On sait déjà que tous les "libérateurs" sans exception, de Robespierre au révérend père Aristide (qui professa sous le déguisement de prêtre catholique la théologie de la libération dans les quartiers pauvres d'Haïti) ont instauré un régime totalitaire. Les statistiques nous rappellent également que les régimes totalitaires sont marqués par la terreur et par la prévarication. Si le principe est quasi mécanique, un tel sort n'est pas forcément inéluctable dans la mesure où les urnes (à moins de fraude) permettent de dire non à ce dont on ne veut pas.

Et pour appeler le bon sens à l'aide, ayons une pensée pour les ouitses de nos relations : dis-moi quels sont tes associés, je comprendrai mieux qui tu es.

Quel que soit l'avenir, il faudra se souvenir que les "professions de foi" sont arrivées chez les électeurs de la Martinique - surprise ? - et qu'elle sont TOUTES pour le oui. Pas un seul imprimé officiel n'expose les bien fondés du non. N'est-ce pas un peu... suspect ?

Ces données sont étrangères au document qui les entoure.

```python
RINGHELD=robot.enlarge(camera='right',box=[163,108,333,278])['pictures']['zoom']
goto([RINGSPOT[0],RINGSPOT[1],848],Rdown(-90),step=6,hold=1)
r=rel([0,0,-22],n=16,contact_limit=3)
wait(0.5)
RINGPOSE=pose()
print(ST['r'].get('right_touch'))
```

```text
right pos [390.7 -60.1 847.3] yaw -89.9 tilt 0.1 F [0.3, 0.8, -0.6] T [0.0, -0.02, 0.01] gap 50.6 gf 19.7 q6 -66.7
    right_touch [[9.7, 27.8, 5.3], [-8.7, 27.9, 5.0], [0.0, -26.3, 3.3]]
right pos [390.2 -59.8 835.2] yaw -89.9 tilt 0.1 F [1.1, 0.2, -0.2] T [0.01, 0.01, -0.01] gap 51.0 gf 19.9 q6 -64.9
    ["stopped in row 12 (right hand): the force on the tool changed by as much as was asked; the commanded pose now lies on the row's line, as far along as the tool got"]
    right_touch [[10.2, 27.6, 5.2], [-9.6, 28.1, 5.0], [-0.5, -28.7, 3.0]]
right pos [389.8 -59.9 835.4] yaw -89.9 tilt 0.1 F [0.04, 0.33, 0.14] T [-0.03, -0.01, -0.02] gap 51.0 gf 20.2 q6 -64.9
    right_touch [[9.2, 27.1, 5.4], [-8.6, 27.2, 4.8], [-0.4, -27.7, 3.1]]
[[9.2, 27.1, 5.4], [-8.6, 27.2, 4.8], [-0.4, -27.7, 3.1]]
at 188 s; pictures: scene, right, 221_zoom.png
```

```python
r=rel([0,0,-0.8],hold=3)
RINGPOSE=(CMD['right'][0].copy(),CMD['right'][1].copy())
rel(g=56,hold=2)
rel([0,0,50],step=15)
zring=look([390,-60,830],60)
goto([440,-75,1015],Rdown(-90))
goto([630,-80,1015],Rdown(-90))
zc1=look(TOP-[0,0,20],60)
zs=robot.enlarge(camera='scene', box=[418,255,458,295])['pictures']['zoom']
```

Les débats ont lieu à la télévision. Surprise ? Les ouistes s'énervent, coupent la parole à leurs contradicteurs, élèvent la voix, sortent de leurs gonds, sont au bord de l'insulte. Eux, si fraternels, si porteurs d'un avenir radieux et fleuri, ont l'écume au bord des lèvres. N'est-ce pas très... suspect ?

Les ouistes, qui ont parfaitement compris que le 24 janvier est leur dernière chance de faire passer - c'est encore plus gros quand le déguisement à l'air de l'uniforme officiel - les "résolutions" du congrès. N'espèrent-ils pas cumuler autant de pouvoirs que jadis, en France, cette assemblée conventionnelle qui, à partir de 1792, non seulement réunit sous la même "institution" les pouvoirs législatifs, exécutifs et judiciaires, mais inventa... la Terreur dont tous les régimes totalitaires et en particulier le bloc communiste ont retenu la leçon et appliqué les méthodes.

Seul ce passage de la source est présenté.